Tanto esa reforma constitucional, como la que hoy mantiene a nuestro país expectante, no solucionan el problema basal ya que no nos liberan de los problemas de fondo. El problema estructural es que hemos construido un sistema económico y de relaciones sociales que disponibiliza nuestros derechos como mercancías; que regala nuestros bienes comunes, destruye nuestro ecosistemas, y olvida las dinámicas propias de la naturaleza en los cálculos de costos y pérdidas. Ese proyecto nacional, basado principalmente en la explotación intensiva de nuestro territorio, marcado por una fuerte inequidad territorial, está recogido en un sistema jurídico que encuentra su norma más elevada en la Constitución Política.

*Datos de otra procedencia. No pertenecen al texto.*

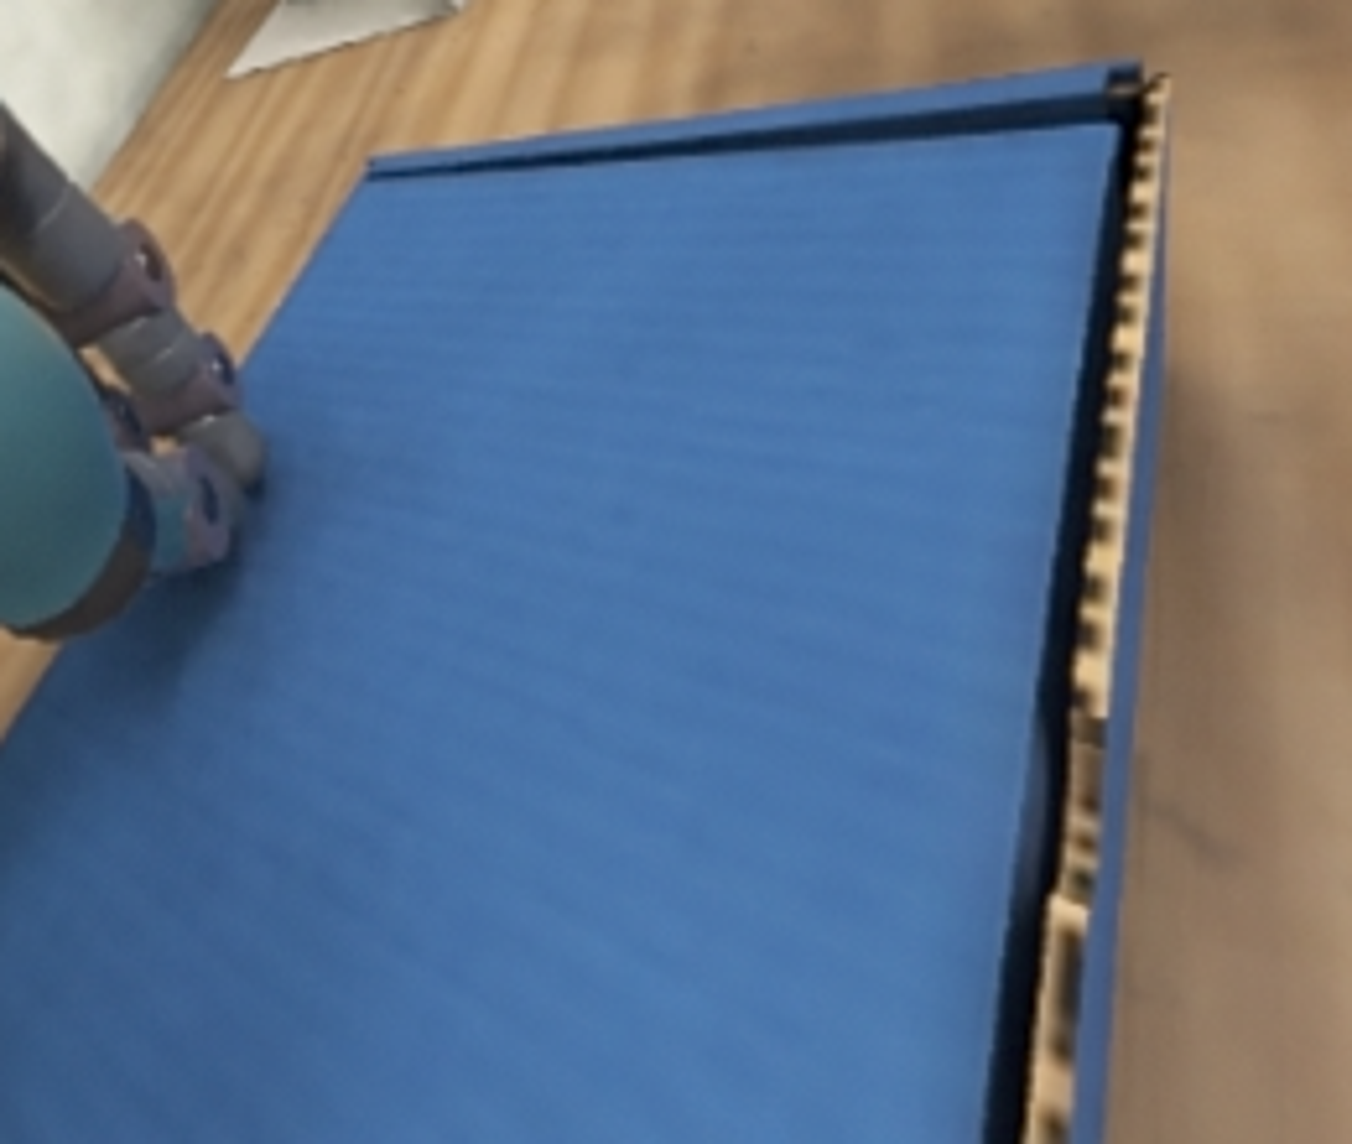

El riesgo y el miedo son un motor político, fuertemente estudiado, y dramáticamente implementado en este terreno. Hoy, ese temor debe impulsarnos a desarrollar una Constitución Política que sirva como norma fundamental para interpretar todo nuestro sistema con otro enfoque, uno que ponga el valor de la vida y salud de nosotros y planetaria en el centro de la discusión. Porque tal como dijera Hans Jonas en 1979, cuando se trata de pensar en la responsabilidad que tenemos con el futuro, debemos comprender que nuestra primera obligación es la de mantener las condiciones para que podamos existir como sujetos para adelante. Solo desde ahí podemos construir presupuestos para la vida económica y social. A cien días del plebiscito, nuestro acto más responsable es incidir, actuar, llamar y unirnos a muchas y muchos en el camino para la aprobación de una constitución ecológica.